I think that barrel harmonics in a BP muzzle loader is a bunch of bunk - my opinion :dunno: :rolleyes::ghostly:. The barrel steel is softer than what is used in rifles that fire high pressure ammo and those BP muzzle loading barrels do not fire bullets any where near the velocity of a modern cartridge rifle.
 
Some of the comments are close and some utter nonsense.
Vibration between barrel and stock has to be as one unit. The moment the barrel can vibrate against the stock accuracy will suffer. Vibration, some call it harmonics, does indeed happen from any firearm.
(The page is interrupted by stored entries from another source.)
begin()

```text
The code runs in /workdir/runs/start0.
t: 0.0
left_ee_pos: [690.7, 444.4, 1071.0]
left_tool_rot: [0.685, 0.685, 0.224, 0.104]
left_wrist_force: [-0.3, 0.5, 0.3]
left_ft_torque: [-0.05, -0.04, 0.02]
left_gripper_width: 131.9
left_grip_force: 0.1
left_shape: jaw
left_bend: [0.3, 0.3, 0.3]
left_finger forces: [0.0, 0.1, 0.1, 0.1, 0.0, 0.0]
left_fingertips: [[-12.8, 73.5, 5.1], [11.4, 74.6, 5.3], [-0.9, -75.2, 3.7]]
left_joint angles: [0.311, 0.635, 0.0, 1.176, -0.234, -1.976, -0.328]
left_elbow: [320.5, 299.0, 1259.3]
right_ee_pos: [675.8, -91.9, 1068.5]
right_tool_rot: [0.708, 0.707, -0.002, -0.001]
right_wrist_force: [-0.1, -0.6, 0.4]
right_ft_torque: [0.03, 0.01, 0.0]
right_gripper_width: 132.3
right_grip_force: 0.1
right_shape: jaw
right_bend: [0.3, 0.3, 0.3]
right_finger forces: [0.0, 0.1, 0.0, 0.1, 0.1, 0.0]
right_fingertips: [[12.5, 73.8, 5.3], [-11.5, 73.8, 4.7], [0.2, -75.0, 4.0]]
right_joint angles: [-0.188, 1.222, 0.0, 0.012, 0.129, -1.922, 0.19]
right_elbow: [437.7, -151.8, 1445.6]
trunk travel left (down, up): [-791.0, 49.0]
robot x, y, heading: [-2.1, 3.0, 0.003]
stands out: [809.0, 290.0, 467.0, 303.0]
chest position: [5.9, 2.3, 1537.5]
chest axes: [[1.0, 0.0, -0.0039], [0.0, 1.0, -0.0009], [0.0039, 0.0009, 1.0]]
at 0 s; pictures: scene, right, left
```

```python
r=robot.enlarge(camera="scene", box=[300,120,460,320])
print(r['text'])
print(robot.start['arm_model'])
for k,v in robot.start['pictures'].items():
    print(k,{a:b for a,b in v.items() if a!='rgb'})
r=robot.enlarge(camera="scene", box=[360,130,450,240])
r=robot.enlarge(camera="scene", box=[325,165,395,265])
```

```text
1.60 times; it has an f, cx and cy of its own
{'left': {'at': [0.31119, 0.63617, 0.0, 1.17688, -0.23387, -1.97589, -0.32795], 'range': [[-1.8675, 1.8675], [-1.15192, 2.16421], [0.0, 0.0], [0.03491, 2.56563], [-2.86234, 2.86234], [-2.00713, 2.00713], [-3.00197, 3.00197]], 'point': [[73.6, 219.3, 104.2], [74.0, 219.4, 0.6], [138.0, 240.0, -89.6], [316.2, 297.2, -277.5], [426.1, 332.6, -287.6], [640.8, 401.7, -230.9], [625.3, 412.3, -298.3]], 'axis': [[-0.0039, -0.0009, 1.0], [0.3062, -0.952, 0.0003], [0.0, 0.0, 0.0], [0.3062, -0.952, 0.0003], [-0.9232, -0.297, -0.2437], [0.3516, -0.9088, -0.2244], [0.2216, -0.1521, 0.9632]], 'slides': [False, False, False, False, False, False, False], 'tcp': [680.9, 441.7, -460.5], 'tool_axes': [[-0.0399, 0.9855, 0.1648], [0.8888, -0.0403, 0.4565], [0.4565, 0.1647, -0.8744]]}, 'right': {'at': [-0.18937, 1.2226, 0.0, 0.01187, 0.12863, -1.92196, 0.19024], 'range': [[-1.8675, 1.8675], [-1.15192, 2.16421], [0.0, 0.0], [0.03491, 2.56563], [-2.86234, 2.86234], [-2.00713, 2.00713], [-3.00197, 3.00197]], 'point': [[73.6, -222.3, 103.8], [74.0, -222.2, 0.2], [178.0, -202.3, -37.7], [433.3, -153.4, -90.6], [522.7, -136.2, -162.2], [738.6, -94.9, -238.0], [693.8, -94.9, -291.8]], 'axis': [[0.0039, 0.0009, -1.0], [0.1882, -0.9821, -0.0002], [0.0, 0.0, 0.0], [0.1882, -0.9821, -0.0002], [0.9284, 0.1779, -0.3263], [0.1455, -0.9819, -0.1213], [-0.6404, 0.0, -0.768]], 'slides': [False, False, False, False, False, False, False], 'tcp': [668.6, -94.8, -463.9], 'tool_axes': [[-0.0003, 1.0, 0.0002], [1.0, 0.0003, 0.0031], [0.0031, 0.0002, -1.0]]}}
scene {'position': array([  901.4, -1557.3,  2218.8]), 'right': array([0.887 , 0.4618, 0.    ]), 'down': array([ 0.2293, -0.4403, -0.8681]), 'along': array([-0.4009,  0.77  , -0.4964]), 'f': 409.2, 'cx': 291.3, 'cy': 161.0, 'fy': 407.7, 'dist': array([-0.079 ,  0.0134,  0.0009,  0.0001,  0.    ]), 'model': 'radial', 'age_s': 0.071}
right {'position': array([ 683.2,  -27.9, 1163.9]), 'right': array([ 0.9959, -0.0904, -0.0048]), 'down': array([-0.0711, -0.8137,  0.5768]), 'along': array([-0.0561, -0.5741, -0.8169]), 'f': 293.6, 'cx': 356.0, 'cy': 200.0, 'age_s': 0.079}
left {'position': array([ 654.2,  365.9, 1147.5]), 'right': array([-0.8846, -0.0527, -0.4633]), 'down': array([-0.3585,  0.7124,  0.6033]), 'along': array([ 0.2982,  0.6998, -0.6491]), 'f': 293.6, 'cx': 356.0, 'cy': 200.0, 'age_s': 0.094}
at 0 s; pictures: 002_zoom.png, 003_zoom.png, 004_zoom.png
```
Snug inletting will negate any need for bedding material. Failing that something to marry full contact between wood and steel most definitely is needed if you want a useful rifle.
 
The day that I discovered that Brownell’s Acra Glas gel could be stained with the same Laurel Mountain stain used on the rifle stock changed my building technique forever. A most perfect skin tight fit of the bearing surfaces at the breech and tang can be achieved by this method. The barrel can be fitted to the fore stock midway and at the muzzle cap just enough to snug it up and place no stress on the barrel. The stained epoxy will replace chips and fix mistakes. If you are inletting a patchbox for the first time and bed it in epoxy the same color as the wood you may save a three month project. This technique can be used by those of us who possess neither years of experience nor great skill to build an accurate and attractive Longrifle in the spirit of the original. It is not suggested here for the very experienced builder who must maintain originality in the extreme.